Rolle der NATO im Ukraine-Konflikt "Bloß keine militärischen Gesten"
Wie soll die NATO auf Russlands aggressiven Kurs im Ukraine-Konflikt reagieren? "Vorschnelle militärische Gesten hätten keinen Sinn", sagt der Friedensforscher Matthias Dembinski im tagesschau.de-Interview. Das heißt konkret: Manöver ja. Truppenstationierung nein.
tagesschau.de: Braucht die NATO im Zuge der Ukraine-Krise eine neue Strategie?
Matthias Dembinski: Ich glaube, dass wir in der Tat mit einer neuen Sicherheitslage konfrontiert sind. Bisher ist die NATO davon ausgegangen, dass Russland Teil einer sich herausbildenden europäischen Friedensordnung sein möchte. Es war zwar klar, dass Russland nicht Vollmitglied der NATO sein, aber institutionell eng mit ihr verkoppelt sein würde. In der NATO-Russland-Grundakte steht deshalb auch, dass die NATO keine Kampftruppen und keine Nuklearwaffen in den neuen Mitgliedsstaaten stationieren wird. Daher hat die NATO bei der Erweiterung ganz konkret darauf verzichtet, ihre Militärstruktur mit auszubauen.

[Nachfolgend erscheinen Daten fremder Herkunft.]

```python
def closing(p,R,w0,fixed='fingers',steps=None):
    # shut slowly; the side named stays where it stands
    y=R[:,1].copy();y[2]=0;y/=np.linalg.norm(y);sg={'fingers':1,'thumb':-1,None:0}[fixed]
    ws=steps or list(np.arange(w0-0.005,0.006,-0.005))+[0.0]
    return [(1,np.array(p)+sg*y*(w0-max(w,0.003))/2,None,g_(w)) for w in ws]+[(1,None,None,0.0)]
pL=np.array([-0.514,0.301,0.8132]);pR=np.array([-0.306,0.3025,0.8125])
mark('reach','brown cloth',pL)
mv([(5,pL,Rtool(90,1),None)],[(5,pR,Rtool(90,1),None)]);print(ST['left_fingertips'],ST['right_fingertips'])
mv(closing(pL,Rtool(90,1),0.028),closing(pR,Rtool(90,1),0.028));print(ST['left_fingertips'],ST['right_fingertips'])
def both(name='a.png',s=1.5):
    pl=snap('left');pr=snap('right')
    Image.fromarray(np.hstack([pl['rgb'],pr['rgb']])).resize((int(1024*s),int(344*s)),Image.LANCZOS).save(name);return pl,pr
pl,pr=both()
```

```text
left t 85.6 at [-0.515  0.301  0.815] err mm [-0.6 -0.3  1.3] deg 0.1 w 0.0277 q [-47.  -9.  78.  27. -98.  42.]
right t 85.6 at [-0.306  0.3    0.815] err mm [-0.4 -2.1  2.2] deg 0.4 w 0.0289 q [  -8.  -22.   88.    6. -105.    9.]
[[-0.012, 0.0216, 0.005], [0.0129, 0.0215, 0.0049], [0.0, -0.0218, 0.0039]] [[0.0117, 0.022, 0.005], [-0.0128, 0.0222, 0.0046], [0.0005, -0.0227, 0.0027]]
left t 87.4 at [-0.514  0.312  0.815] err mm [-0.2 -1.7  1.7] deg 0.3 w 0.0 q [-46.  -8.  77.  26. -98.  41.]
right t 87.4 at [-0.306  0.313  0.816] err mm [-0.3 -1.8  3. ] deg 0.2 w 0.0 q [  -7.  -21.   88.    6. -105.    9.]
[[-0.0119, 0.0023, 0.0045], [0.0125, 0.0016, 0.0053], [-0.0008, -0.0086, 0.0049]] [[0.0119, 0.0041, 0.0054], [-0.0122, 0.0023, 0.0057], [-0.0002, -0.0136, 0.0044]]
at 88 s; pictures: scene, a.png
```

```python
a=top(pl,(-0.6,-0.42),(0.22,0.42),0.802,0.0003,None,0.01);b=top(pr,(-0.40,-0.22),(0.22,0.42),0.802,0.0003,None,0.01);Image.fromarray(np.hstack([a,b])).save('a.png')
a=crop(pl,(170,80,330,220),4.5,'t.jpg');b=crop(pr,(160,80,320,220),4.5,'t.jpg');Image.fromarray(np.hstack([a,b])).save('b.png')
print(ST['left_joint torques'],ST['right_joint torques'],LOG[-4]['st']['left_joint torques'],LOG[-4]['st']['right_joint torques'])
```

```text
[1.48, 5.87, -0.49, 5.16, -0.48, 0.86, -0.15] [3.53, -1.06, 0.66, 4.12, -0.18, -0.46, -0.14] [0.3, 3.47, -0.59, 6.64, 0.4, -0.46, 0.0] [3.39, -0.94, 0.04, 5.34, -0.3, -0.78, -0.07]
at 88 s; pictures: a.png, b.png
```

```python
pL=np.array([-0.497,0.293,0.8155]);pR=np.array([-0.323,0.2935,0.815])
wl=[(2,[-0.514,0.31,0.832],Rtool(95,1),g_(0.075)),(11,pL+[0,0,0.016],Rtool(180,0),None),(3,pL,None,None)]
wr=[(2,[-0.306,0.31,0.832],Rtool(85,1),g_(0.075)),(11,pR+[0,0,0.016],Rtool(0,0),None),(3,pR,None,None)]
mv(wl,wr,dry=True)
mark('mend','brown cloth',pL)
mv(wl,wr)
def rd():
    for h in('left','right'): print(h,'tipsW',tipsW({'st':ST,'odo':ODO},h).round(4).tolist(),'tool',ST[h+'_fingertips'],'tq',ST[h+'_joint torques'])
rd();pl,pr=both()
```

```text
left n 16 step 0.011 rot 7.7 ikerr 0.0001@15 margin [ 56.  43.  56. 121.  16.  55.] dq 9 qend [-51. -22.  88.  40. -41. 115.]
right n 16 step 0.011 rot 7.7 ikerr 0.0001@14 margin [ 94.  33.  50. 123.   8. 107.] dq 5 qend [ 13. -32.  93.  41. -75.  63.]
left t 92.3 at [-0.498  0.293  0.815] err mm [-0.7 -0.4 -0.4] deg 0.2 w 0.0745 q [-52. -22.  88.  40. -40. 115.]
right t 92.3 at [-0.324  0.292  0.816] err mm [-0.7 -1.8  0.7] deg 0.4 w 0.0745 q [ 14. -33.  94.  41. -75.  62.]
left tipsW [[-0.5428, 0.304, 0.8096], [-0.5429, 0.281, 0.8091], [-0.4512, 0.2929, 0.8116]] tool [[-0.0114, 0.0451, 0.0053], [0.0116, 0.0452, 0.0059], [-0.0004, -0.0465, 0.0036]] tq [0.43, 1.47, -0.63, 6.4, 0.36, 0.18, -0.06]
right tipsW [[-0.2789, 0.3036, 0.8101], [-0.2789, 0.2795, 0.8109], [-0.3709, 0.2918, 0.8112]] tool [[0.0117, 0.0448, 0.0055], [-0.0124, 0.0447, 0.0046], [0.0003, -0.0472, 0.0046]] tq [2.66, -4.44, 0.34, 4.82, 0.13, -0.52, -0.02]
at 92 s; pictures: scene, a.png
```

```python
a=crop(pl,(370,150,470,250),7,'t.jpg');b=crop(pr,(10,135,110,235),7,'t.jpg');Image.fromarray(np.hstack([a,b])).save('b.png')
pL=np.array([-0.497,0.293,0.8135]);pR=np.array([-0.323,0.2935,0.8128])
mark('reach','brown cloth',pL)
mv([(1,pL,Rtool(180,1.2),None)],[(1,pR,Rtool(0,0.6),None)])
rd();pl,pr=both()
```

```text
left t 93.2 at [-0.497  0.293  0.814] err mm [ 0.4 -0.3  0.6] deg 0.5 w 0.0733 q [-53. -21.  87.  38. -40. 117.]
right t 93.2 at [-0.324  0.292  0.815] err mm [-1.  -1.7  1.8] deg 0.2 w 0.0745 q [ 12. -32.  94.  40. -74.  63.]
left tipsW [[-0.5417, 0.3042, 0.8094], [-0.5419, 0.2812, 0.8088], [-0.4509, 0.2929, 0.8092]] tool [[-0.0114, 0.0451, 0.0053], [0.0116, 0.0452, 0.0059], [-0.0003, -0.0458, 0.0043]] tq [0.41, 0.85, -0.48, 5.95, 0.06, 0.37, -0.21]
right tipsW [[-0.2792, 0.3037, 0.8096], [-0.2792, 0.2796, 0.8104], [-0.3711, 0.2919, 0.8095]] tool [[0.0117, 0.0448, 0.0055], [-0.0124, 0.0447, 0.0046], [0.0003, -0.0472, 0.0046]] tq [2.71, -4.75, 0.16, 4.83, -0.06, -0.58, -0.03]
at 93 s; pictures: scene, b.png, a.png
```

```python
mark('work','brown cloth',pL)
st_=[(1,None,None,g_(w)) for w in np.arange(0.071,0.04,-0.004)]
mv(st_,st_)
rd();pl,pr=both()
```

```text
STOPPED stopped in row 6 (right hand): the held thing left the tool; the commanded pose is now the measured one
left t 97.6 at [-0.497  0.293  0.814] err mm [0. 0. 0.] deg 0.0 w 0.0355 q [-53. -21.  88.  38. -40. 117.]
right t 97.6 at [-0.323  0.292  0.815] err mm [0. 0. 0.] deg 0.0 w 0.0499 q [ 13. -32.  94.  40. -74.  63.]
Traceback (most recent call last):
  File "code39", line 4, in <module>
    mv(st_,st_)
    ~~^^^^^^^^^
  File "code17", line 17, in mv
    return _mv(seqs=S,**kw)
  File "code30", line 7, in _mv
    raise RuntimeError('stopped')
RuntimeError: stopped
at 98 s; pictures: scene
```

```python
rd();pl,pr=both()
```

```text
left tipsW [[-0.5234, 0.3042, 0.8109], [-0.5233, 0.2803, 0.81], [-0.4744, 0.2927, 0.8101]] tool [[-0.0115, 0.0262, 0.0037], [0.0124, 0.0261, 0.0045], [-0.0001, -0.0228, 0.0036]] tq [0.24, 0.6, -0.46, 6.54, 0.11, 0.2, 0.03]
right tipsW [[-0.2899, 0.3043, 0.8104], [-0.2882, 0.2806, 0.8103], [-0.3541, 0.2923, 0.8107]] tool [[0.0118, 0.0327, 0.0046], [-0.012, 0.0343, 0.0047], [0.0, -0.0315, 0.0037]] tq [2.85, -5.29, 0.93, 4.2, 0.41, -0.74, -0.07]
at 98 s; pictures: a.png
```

tagesschau.de: Wie hat sich die Situation verändert?
Dembinski: Es gab geraumer Zeit eine Diskussion darüber, wie die NATO ihr Beistandsversprechen gegenüber den neuen Mitgliedern - den baltischen Staaten und Polen - einlösen kann. Die bisherige Antwort war, dass man zusätzliche Manöver durchführt und Air-Policing betreibt, was bedeutet, dass die NATO-Mitglieder den Luftraum der baltischen Staaten absichern. Die NATO wird derartige Aktivitäten intensivieren, aber zur Zeit noch nicht darüber hinausgehen.
Permanente Truppen in Osteuropa? "Das ist genau der Knackpunkt"
tagesschau.de: Warum nicht Truppen permanent stationieren, wie NATO-General Breedlove angeregt hat?
Dembinski: Das ist genau der Knackpunkt. Wird sich die NATO in den osteuropäischen Mitgliedsstaaten auch weiter auf Übungen und Manöver beschränken - oder wird sie dauerhaft substanzielle Truppen in diesen Ländern stationieren? Meiner Einschätzung nach sind die Äußerungen von General Breedlove seine persönlichen und entsprechen noch nicht dem Konsens innerhalb der NATO.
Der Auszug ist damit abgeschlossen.